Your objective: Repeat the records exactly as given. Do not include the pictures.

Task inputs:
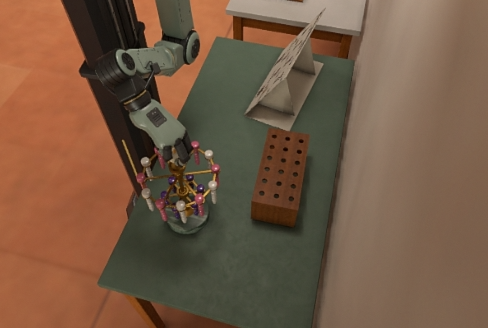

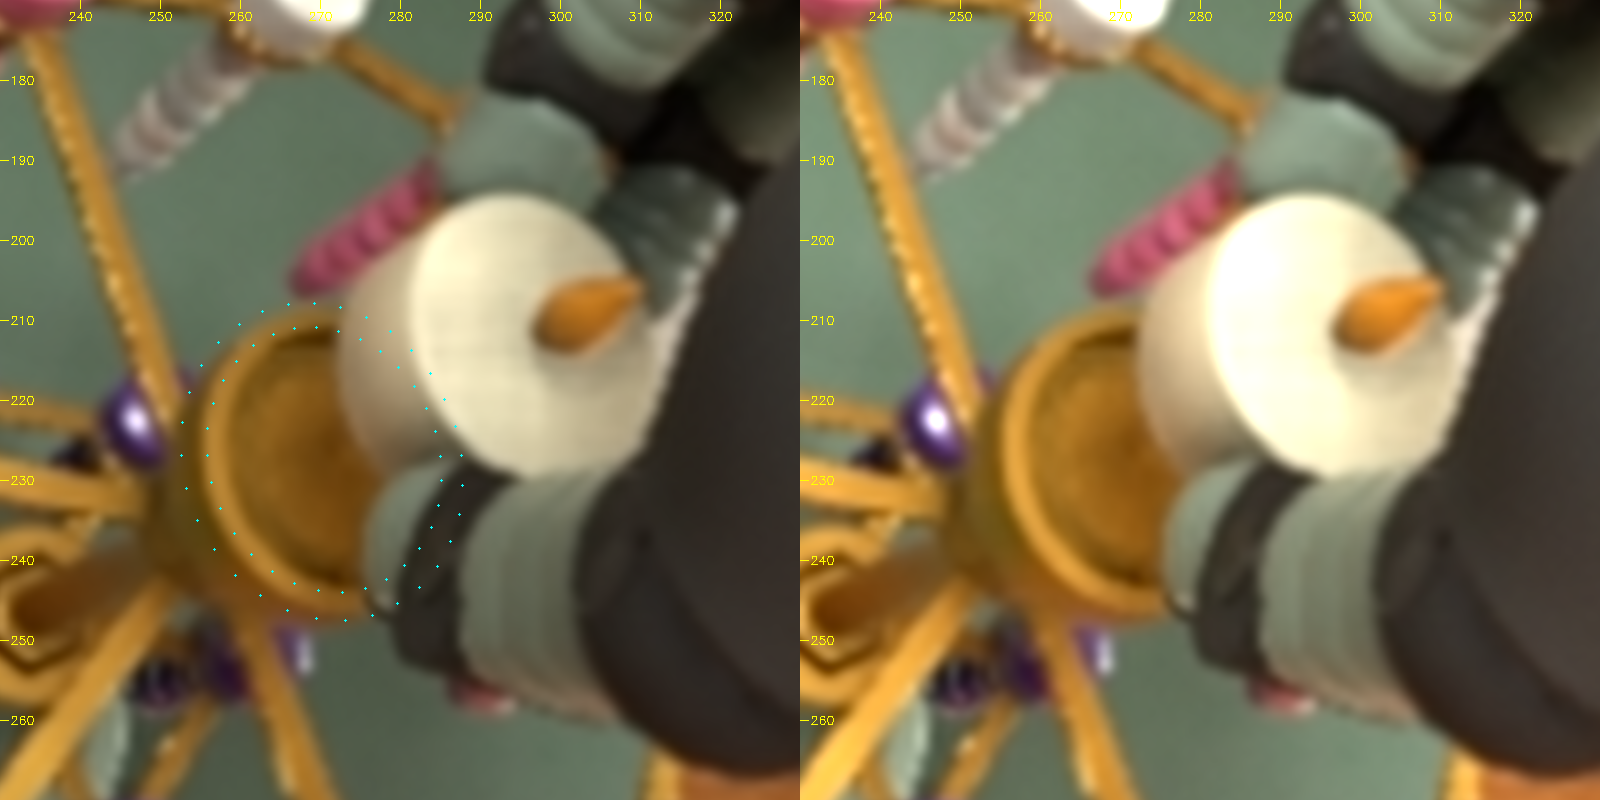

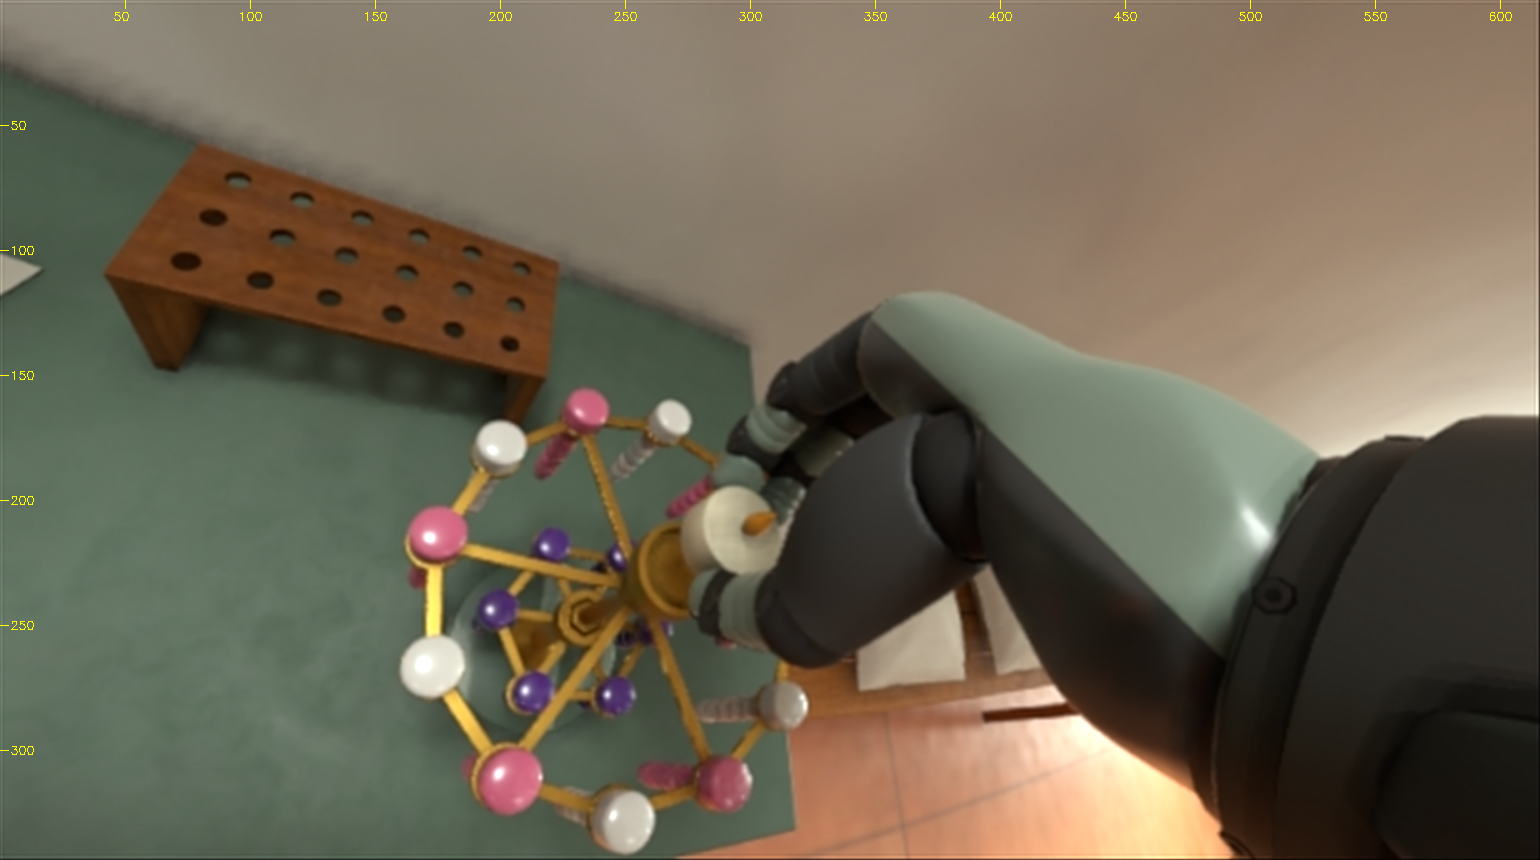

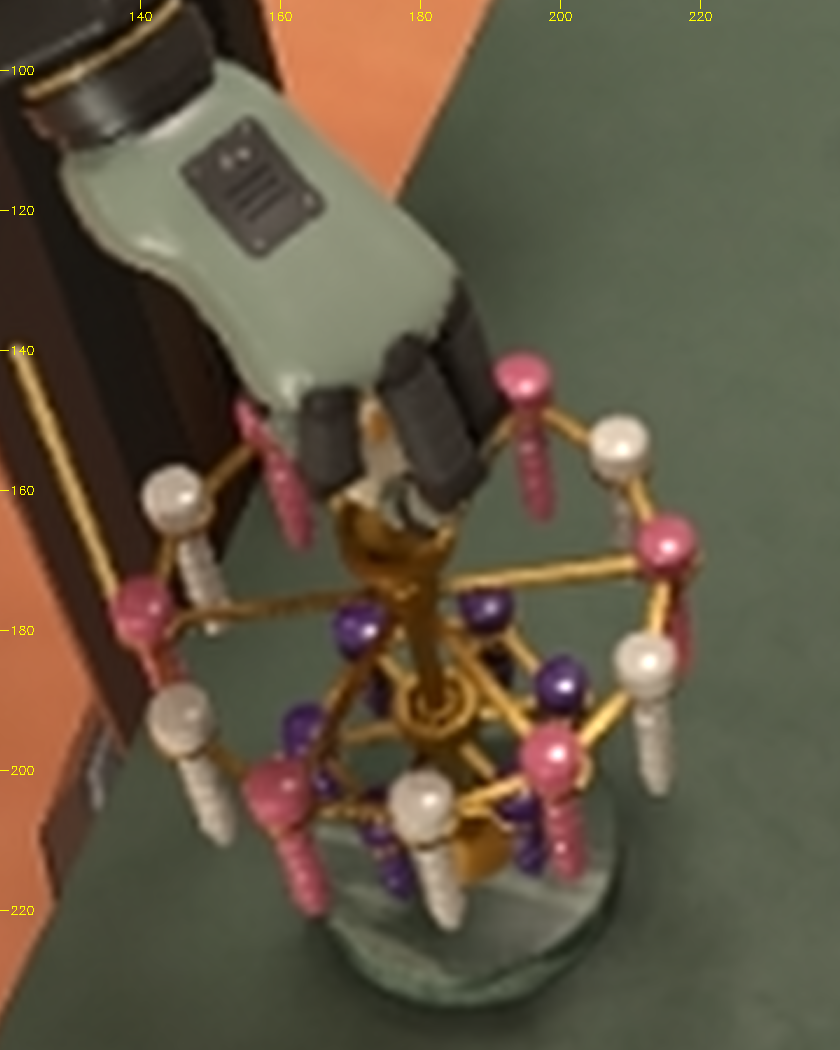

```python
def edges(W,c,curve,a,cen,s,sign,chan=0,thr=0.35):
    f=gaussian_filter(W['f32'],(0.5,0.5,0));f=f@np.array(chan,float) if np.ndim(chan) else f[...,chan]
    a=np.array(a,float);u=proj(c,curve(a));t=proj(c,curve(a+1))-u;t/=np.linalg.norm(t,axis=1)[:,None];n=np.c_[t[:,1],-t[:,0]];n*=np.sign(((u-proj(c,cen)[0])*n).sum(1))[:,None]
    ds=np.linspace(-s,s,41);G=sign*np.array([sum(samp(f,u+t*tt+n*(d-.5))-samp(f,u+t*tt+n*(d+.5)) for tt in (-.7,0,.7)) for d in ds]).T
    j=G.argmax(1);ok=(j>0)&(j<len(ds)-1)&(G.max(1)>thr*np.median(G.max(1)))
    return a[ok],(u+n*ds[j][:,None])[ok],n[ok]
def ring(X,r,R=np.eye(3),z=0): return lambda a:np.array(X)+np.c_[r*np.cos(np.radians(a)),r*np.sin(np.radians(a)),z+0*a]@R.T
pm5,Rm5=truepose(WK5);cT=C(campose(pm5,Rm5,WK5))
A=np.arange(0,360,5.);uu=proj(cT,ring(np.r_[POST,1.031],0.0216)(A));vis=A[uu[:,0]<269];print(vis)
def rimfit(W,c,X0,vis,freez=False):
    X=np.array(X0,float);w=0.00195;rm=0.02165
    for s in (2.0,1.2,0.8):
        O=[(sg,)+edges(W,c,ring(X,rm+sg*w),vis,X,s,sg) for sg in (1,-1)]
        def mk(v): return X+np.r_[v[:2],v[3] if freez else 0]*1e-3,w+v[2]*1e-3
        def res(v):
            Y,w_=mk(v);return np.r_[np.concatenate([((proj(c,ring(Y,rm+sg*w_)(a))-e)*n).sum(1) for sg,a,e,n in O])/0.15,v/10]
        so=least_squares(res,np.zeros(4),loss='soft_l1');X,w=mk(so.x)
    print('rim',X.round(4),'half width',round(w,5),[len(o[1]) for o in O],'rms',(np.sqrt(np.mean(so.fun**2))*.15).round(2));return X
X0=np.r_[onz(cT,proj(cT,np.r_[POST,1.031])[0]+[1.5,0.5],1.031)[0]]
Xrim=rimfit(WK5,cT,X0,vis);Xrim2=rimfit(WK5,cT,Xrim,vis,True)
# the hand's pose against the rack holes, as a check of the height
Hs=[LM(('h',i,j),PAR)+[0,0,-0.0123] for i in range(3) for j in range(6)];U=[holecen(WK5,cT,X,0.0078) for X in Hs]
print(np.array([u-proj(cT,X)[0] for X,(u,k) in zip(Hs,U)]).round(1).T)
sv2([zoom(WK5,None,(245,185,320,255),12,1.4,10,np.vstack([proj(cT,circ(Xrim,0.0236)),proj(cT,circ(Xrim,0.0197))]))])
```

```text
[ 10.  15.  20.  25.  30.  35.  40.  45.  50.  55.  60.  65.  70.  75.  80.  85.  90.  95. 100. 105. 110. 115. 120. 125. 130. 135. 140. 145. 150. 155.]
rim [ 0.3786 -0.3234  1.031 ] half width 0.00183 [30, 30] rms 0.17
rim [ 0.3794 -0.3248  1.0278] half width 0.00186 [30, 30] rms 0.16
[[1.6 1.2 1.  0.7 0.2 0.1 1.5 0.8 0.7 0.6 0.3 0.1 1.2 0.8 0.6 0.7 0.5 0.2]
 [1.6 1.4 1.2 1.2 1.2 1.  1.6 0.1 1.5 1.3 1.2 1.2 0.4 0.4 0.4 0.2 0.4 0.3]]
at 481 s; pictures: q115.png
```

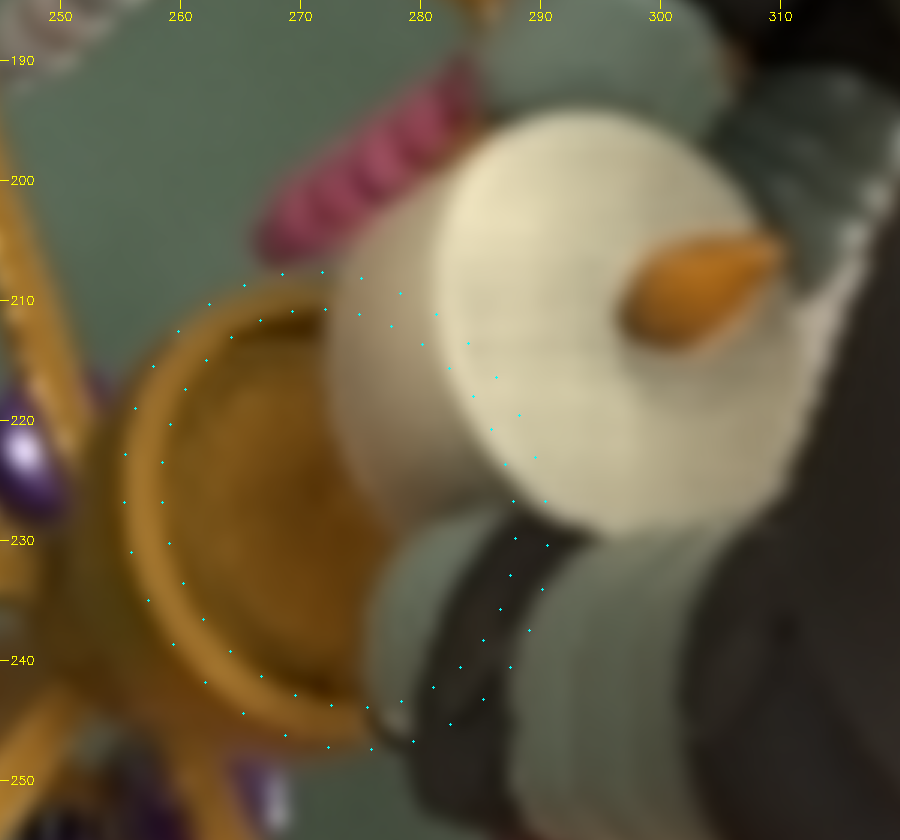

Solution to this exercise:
```python
def edges(W,c,curve,a,cen,s,sign,chan=0,thr=0.35):
    f=gaussian_filter(W['f32'],(0.5,0.5,0));f=f@np.array(chan,float) if np.ndim(chan) else f[...,chan]
    a=np.array(a,float);u=proj(c,curve(a));t=proj(c,curve(a+1))-u;t/=np.linalg.norm(t,axis=1)[:,None];n=np.c_[t[:,1],-t[:,0]];n*=np.sign(((u-proj(c,cen)[0])*n).sum(1))[:,None]
    ds=np.linspace(-s,s,41);G=sign*np.array([sum(samp(f,u+t*tt+n*(d-.5))-samp(f,u+t*tt+n*(d+.5)) for tt in (-.7,0,.7)) for d in ds]).T
    j=G.argmax(1);ok=(j>0)&(j<len(ds)-1)&(G.max(1)>thr*np.median(G.max(1)))
    return a[ok],(u+n*ds[j][:,None])[ok],n[ok]
def ring(X,r,R=np.eye(3),z=0): return lambda a:np.array(X)+np.c_[r*np.cos(np.radians(a)),r*np.sin(np.radians(a)),z+0*a]@R.T
pm5,Rm5=truepose(WK5);cT=C(campose(pm5,Rm5,WK5))
A=np.arange(0,360,5.);uu=proj(cT,ring(np.r_[POST,1.031],0.0216)(A));vis=A[uu[:,0]<269];print(vis)
def rimfit(W,c,X0,vis,freez=False):
    X=np.array(X0,float);w=0.00195;rm=0.02165
    for s in (2.0,1.2,0.8):
        O=[(sg,)+edges(W,c,ring(X,rm+sg*w),vis,X,s,sg) for sg in (1,-1)]
        def mk(v): return X+np.r_[v[:2],v[3] if freez else 0]*1e-3,w+v[2]*1e-3
        def res(v):
            Y,w_=mk(v);return np.r_[np.concatenate([((proj(c,ring(Y,rm+sg*w_)(a))-e)*n).sum(1) for sg,a,e,n in O])/0.15,v/10]
        so=least_squares(res,np.zeros(4),loss='soft_l1');X,w=mk(so.x)
    print('rim',X.round(4),'half width',round(w,5),[len(o[1]) for o in O],'rms',(np.sqrt(np.mean(so.fun**2))*.15).round(2));return X
X0=np.r_[onz(cT,proj(cT,np.r_[POST,1.031])[0]+[1.5,0.5],1.031)[0]]
Xrim=rimfit(WK5,cT,X0,vis);Xrim2=rimfit(WK5,cT,Xrim,vis,True)
# the hand's pose against the rack holes, as a check of the height
Hs=[LM(('h',i,j),PAR)+[0,0,-0.0123] for i in range(3) for j in range(6)];U=[holecen(WK5,cT,X,0.0078) for X in Hs]
print(np.array([u-proj(cT,X)[0] for X,(u,k) in zip(Hs,U)]).round(1).T)
sv2([zoom(WK5,None,(245,185,320,255),12,1.4,10,np.vstack([proj(cT,circ(Xrim,0.0236)),proj(cT,circ(Xrim,0.0197))]))])
```

```text
[ 10.  15.  20.  25.  30.  35.  40.  45.  50.  55.  60.  65.  70.  75.  80.  85.  90.  95. 100. 105. 110. 115. 120. 125. 130. 135. 140. 145. 150. 155.]
rim [ 0.3786 -0.3234  1.031 ] half width 0.00183 [30, 30] rms 0.17
rim [ 0.3794 -0.3248  1.0278] half width 0.00186 [30, 30] rms 0.16
[[1.6 1.2 1.  0.7 0.2 0.1 1.5 0.8 0.7 0.6 0.3 0.1 1.2 0.8 0.6 0.7 0.5 0.2]
 [1.6 1.4 1.2 1.2 1.2 1.  1.6 0.1 1.5 1.3 1.2 1.2 0.4 0.4 0.4 0.2 0.4 0.3]]
at 481 s; pictures: q115.png
```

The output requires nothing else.